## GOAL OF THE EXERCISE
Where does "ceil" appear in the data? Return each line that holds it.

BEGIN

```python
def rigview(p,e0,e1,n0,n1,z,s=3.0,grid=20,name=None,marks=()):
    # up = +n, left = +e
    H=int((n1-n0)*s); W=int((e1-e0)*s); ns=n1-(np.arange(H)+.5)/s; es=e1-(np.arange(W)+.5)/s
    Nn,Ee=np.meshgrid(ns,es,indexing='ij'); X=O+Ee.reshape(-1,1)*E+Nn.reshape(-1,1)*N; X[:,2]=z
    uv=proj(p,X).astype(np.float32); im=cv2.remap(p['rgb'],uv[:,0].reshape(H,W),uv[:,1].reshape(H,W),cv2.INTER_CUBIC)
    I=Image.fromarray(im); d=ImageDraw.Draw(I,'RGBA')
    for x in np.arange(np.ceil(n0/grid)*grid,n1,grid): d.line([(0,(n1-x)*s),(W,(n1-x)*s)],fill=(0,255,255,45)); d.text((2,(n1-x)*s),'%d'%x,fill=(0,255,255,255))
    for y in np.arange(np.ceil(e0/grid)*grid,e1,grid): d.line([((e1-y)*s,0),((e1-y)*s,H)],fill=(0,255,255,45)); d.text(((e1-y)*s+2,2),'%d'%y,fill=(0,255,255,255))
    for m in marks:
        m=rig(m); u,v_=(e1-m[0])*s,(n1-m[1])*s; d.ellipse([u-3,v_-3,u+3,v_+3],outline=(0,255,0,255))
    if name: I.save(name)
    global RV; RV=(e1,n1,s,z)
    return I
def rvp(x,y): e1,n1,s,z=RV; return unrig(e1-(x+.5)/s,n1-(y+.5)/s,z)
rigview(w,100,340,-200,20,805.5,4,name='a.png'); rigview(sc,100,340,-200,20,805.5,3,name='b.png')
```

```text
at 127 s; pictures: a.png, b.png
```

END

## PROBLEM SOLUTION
    for x in np.arange(np.ceil(n0/grid)*grid,n1,grid): d.line([(0,(n1-x)*s),(W,(n1-x)*s)],fill=(0,255,255,45)); d.text((2,(n1-x)*s),'%d'%x,fill=(0,255,255,255))
    for y in np.arange(np.ceil(e0/grid)*grid,e1,grid): d.line([((e1-y)*s,0),((e1-y)*s,H)],fill=(0,255,255,45)); d.text(((e1-y)*s+2,2),'%d'%y,fill=(0,255,255,255))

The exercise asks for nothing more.